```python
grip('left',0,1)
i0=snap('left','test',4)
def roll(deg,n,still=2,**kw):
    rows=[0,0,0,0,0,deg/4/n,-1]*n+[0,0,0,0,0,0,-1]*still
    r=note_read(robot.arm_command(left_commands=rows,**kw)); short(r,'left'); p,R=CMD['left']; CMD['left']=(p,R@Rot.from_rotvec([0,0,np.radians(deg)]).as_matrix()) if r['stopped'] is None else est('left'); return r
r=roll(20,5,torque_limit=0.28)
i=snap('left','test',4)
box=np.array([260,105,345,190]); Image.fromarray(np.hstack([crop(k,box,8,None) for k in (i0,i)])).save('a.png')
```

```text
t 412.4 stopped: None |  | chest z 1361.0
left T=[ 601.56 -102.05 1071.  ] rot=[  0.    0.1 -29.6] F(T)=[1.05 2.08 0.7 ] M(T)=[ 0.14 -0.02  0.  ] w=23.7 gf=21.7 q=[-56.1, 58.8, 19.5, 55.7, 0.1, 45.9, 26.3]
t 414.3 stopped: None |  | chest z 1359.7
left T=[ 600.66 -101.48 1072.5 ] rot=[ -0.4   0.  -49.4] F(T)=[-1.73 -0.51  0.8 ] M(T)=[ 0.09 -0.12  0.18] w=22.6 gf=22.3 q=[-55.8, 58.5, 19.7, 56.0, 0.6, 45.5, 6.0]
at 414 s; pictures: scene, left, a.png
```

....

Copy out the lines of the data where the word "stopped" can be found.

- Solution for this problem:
    r=note_read(robot.arm_command(left_commands=rows,**kw)); short(r,'left'); p,R=CMD['left']; CMD['left']=(p,R@Rot.from_rotvec([0,0,np.radians(deg)]).as_matrix()) if r['stopped'] is None else est('left'); return r
t 412.4 stopped: None |  | chest z 1361.0
t 414.3 stopped: None |  | chest z 1359.7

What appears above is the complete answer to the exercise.